再雇用された人の職務は辞める前とガラッと変わりました。AIを入れる前は、検査そのものが仕事。再雇用後は、AIが出した判定を確かめ、外れたところを直し、次の学習に反映させることが仕事となったのです。
職務が変わった分、給与も変わりました。複数の報道で、『AIも扱える人材』として復職する際に元の給与より20〜35%高い水準が提示されているとの報告があります。
削減した時点で見えていたのはAIで置き換えられるであろうという虚像だったのです。
計画の段階でその虚像の対策案を練っておくことは非常に難しいです。何が虚像だったのか、実際にやってみないと(会社側からは)わからないからです。
できるのは、『虚像がある』ということを想定することです。AIを導入しても稼働から半年~一年見る。AIができなかったところを人でケアする。ケアできる人間が社内に残っていれば十分対応できます。人材をカットしてしまっていれば外から採ることになり、そこで20〜35%の差がつきます。

機械設計の判断支援でも同じことが発生します
AIによる機械設計の判断支援ツールは現在進行形で実務に入ってきています。CADのモデリング、設計レビュー、部品選定の絞り込み。判断の材料を出すツールが広がっています。
先日、世界のAI×機械設計の動向を自分で集計しました。187件の記事を分類したところ、AIが完成品を生成するものは3割強でした。判断の材料だけを返すものも3割強で並びます。最終判断を人に残したまま材料だけ返す使い方がいまの主流です。

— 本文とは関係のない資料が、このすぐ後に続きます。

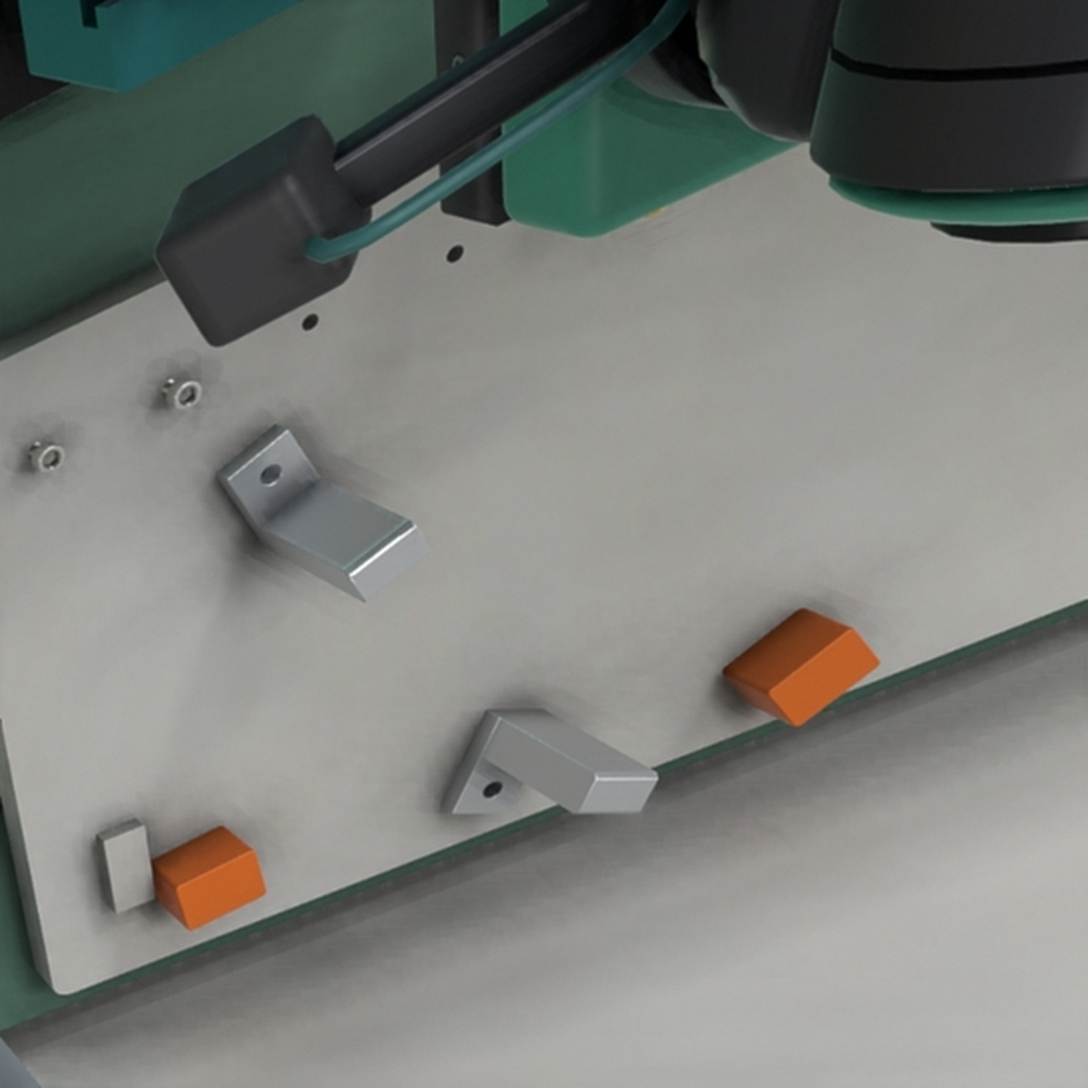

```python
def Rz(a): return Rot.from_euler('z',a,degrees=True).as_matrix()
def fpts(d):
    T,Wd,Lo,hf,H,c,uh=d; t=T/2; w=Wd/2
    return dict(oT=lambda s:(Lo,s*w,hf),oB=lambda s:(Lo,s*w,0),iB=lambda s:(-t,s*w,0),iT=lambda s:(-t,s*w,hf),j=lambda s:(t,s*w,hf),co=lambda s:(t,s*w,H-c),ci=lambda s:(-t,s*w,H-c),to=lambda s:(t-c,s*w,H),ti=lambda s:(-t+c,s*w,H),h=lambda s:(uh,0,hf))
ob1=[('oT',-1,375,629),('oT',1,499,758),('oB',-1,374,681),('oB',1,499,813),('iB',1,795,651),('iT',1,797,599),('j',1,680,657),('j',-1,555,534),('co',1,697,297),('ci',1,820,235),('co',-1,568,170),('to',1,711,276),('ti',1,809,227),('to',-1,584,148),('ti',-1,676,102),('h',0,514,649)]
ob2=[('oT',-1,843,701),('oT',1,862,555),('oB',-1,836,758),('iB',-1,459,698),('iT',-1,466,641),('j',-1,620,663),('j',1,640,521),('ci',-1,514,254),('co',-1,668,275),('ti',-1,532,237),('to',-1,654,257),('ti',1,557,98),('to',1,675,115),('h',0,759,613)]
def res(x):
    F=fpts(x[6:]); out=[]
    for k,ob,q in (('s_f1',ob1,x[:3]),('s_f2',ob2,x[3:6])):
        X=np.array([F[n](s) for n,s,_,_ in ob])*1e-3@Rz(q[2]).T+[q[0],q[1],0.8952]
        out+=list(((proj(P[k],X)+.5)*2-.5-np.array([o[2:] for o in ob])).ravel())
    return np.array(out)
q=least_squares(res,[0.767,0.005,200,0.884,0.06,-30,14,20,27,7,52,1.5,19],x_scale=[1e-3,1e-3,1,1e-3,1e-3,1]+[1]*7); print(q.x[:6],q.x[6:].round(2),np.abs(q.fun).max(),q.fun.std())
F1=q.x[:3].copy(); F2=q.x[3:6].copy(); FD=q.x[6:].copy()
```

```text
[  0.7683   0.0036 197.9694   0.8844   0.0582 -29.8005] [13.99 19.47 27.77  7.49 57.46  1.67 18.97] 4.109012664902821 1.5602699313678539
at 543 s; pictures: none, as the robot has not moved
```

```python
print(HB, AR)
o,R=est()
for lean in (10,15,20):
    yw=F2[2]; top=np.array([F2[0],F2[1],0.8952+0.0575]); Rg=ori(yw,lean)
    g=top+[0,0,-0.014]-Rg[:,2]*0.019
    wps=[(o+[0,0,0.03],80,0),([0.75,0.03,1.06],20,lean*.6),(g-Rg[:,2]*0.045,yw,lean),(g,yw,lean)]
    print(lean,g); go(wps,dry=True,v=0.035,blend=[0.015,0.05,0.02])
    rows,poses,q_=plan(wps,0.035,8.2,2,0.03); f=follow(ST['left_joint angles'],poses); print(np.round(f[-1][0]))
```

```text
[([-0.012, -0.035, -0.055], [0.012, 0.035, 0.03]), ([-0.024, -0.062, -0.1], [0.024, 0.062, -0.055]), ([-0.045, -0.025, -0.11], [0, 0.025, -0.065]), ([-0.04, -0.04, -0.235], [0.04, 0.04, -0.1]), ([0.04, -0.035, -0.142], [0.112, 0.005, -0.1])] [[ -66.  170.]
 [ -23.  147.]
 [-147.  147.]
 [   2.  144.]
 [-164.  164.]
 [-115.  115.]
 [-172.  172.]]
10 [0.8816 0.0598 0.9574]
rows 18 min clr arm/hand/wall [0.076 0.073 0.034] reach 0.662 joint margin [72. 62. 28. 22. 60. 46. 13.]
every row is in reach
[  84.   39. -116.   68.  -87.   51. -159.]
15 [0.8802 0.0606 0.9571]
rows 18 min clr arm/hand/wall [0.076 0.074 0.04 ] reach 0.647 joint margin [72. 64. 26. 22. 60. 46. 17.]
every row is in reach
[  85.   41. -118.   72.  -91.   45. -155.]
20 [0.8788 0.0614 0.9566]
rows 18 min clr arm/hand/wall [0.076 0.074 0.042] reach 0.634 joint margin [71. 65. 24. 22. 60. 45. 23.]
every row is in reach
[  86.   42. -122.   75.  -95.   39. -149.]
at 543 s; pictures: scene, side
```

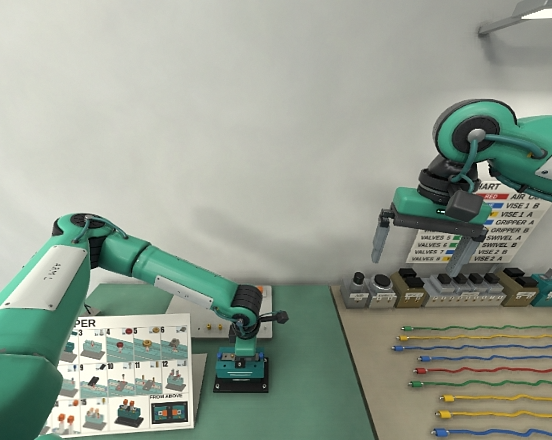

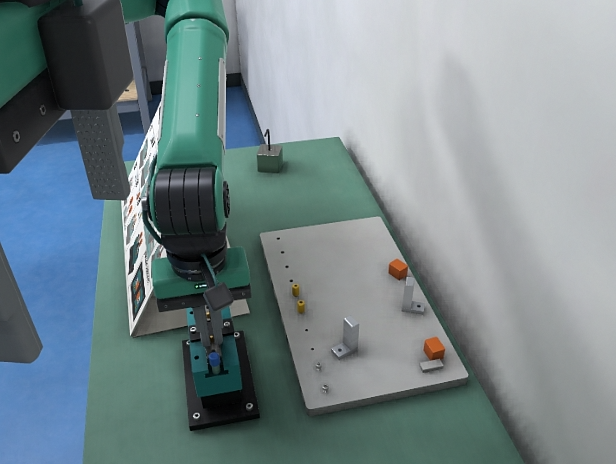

例として『部品選定』を考えましょう。AIに条件に合う候補を並べてもらいます。並んだ候補のどれを取るかは人が決めます。ここで重要なのは、判断する人が部品のことをどれだけ知っているかです。たとえば、候補に入っていないものを知っているかどうか。標準品の表に載っていない部品や、前の機種で一度やって痛い目を見た組み合わせなど。単純にAIが読み取れるところには中々残っていない記録です。
判断材料を返してもらう分には問題になりません。問題が出るのは、判断材料の精度を見込んで判断できる人間を減らしたときです。
以前型を守るほど見えていた仕事が消えるという記事で、型は型の外にあるものを含まないと書きました。AIが返す判断材料も学習データにある想定範囲までです。想定範囲の外を補っているのは経験を積んだ人の判断です。想定範囲の外で起きる不具合は、補う人がいなくなるとしばらく誰にも気づかれません。
実務でやることは一つです。AIツールを入れて人を減らすとき、AIが外したときに補える人を残せるかどうか。残っていなければ、外れたことに気づけなくなります。
見定め方は難しくありません。AIが出した答えに『これは違う』と言える人が何人いるかです。その人数が、AIを使い続けられる範囲を決めます。
まとめ 教える人が要ると分かるのは、減らしたあと
- Fordは900台規模のAI検査カメラを入れたあと、350名のベテランを呼び戻した
- 戻った人の主な仕事は、AIへの教え込みと量産前のレビュー
- 結果はJ.D.パワー2026年調査で16年ぶり首位、不具合100台あたり41件減
- 同じ現象は業界規模。AI理由の解雇企業の29%が再雇用、3社に1社は削減額より再雇用額のほうが大きい
- IBMは94%を処理できて残り6%で限界。判断が出るまで6ヶ月から12ヶ月
- AIができなかった業務に共通するのは、判断基準が文書化されていないこと
- 「文書化されていない判断基準」は学習データに入らない。持っている人も評価の対象にならない
- 人員削減の計画に、AIを教育するフェーズは入っていない。入れる前には必要だと分からない
- 対策案は先に練れない。練れるのは『虚像がある』という想定まで
- 復職者の給与は20〜35%高い。職務が検査からAIの監督に変わったため
- 機械設計の判断支援も、返す判断材料は学習データの想定範囲まで
- 減らす前に見定めるのは、AIが出した答えに『これは違う』と言える人が何人残るか
Fordが呼び戻した350名は検査作業者には戻りませんでした。AIに、自分たちが何を見ていたのかを教える側に回っています。教える人が要ると分かったのは作業者を減らしたあとでした。